However, the way the site is built a user may be unaware of the actual file
location – allowing the aggregator to promote a Jihadist worldview
In addition, to
re-using individual links or feeding content aggregators, pro-jihadist or
pro-IS Telegram users have been observed posting recommending Jihadology as a
source of material. Much of these comments follow a similar theme.
In this example, the Arabic reads.
“and I prefer links to the
site jihadology which is specialized in studying jihadists as it states,
therefore it neither gets deleted nor
any content it hosts gets banned“
Within core IS channels links to
the main IS category on jihadology are shared, leading to videos, video series,
or the weekly editions of the al-Naba’ magazine:
كامل اعداد صحيفه النبأ من واحد إلى 110 ماعليك الا بالنقر على الرقم
وتتحمل. برابط غير قابل للحذف لن يفتح الرابط الا بعد تشغيل ألفي بي ان vpn
The text reads:
“All editions of the al-Naba’ magazine, from edition 1 to 110,
just change the number in the link and download it. This link will not be
deleted and do not open this link without employing a VPN.”
Another message advised:
هنا في هذه الروابط صفحات
“this site gives you all the links of the releases from wilaya
Halab of the Islamic State, the link does not get deleted.”
Conveniently, for the author of this message in a core IS channel,
viewers can quickly get the current videos by IS from the province of Aleppo.
It is important to the author of the Telegram message, that while
content may be removed elsewhere it is kept in a safe and orderly manner on
sites like Jihadology. This allows IS to project their content in an orderly
manner, allowing placement of – in this case – geographic located collections
to the benefit of ISIS.
This evidence demonstrates it is
not that users theoretically “could’ use Jihadology as a
convenient platform for extremists to access videos and messages from outlawed
terror groups such as ISIS and al-Qaeda” … Jihadists
supporters and sympathisers do use it to access individual URL,
feed their content aggregators, and recommend
it to their peers because the content is not removed. Unfortunately, the
recommendation that users adopt VPN to access Jihadology may blunt the efficacy
of traffic analysis, a problem which may also be compounded by the many
commentators and policy professionals who have recently claimed to be regular
This means that while tech and
social media companies are pressured, and threatened with fines, the content is
still findable and IS supporters and sympathisers know it.
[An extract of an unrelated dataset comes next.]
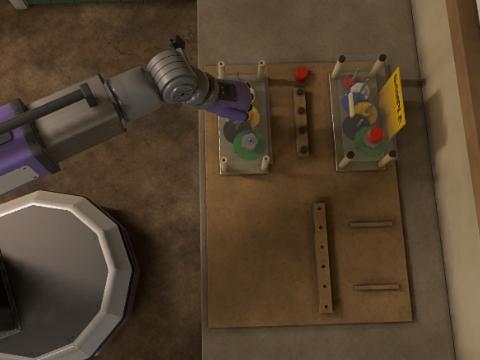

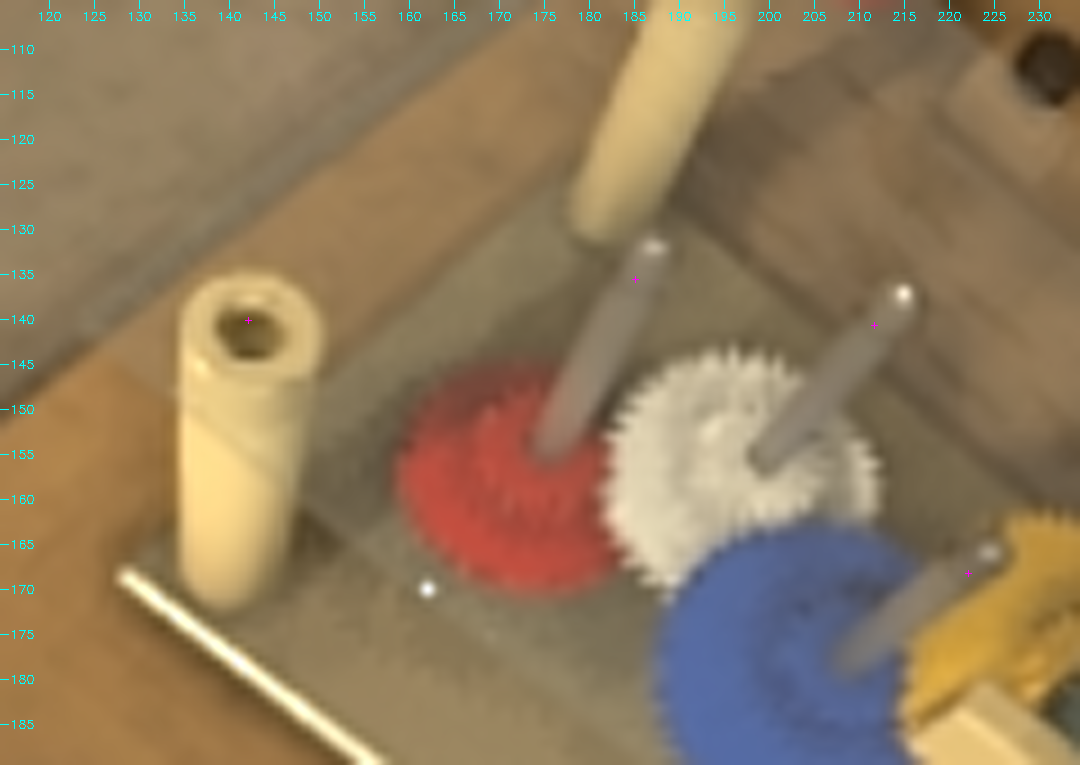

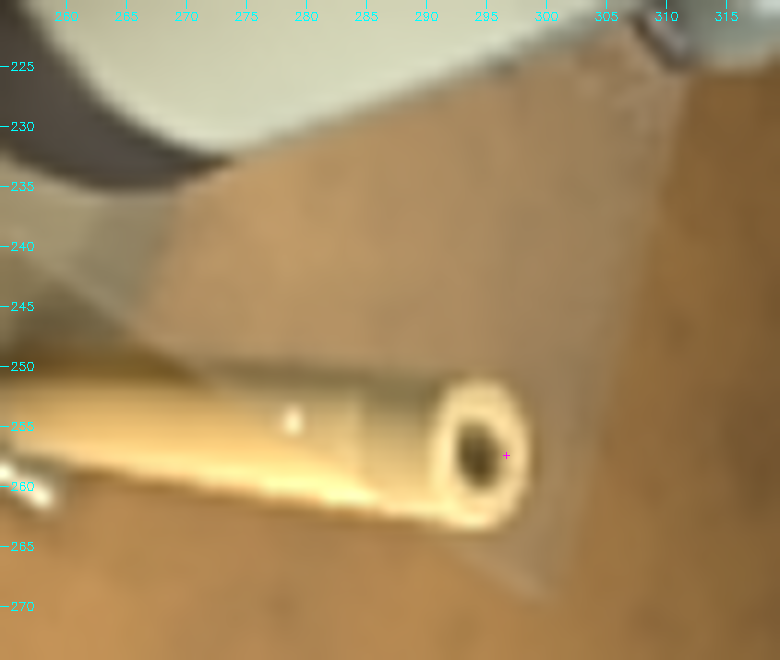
As a result, ISIS (and other Jihadist groups) do not
have to struggle to maintain a persistent presence for their content online, in
addition to using Telegram, they can release the content and then allow sites like
Jihadology to archive it for them.
The defence of Jihadology:
In defence of Jihadology, there have been many commentators saying
a version of:
“the site is a vital research portal that provides a valuable service for academics, policymakers and journalists researching Islamist extremism”.
There have been numerous researchers who have recently been tweeting
that they regularly use Jihadology – effectively announcing they rely on
Jihadology as a crutch for their inability to locate or access Jihadist content.
Penetrating Jihadist networks (beyond the entry level Nashir type channels)
relies on being able to recognise the theologically encoded references and
follow the content. As such, one wonders if in future those publicly stating
they use Jihadology regularly may reflect on why they consider themselves qualified
to conduct the complex task of analysing content when they can’t complete the
simple task of locating that content by themselves. The inability to find
content, and thereby having to rely on what is posted on Jihadology, may
perhaps explain why Arabic language jihadist materials are so rarely referenced
or cited in research.
As locating content is a significant part of research production,
and given the number of people currently claiming they use Jihadology to find
content, it appears Aaron Zelin deservers credit on many more research papers
than he is currently recognised as making a significant contribution.
One wonders why commentators on Twitter talk of the valuable
contribute made by Aaron and Jihadology, only to reduce that contribution to a
reference to jihadology.net in a URL buried in a footnote when that same author
publishes their research?
Others steer away from the ‘value’ of the contribution, and
instead take the view that the “Content by itself does jack shit”.
This follows the rationale that;
“How the message is received and incorporated into a broader worldview and acted upon is one aspect of what we, perhaps too vaguely, call the “process of radicalization”.
The description of what is broadly an ideational model of
behaviour change highlights wider factors in the process. Nobody lives in a
vacuum, but ideational models still require an idea to fulfil a fundamental
role in this type of behaviour change process. As demonstrated above, links are not shared in
a vacuum. Jihadist supporters have become adept at accessing the content posted
on Jihadology and sharing it via Telegram channels and through Content Aggregators
which project and reinforce their theologically driven worldview. It is in this
context that potentially vulnerable people may access Jihadist media production.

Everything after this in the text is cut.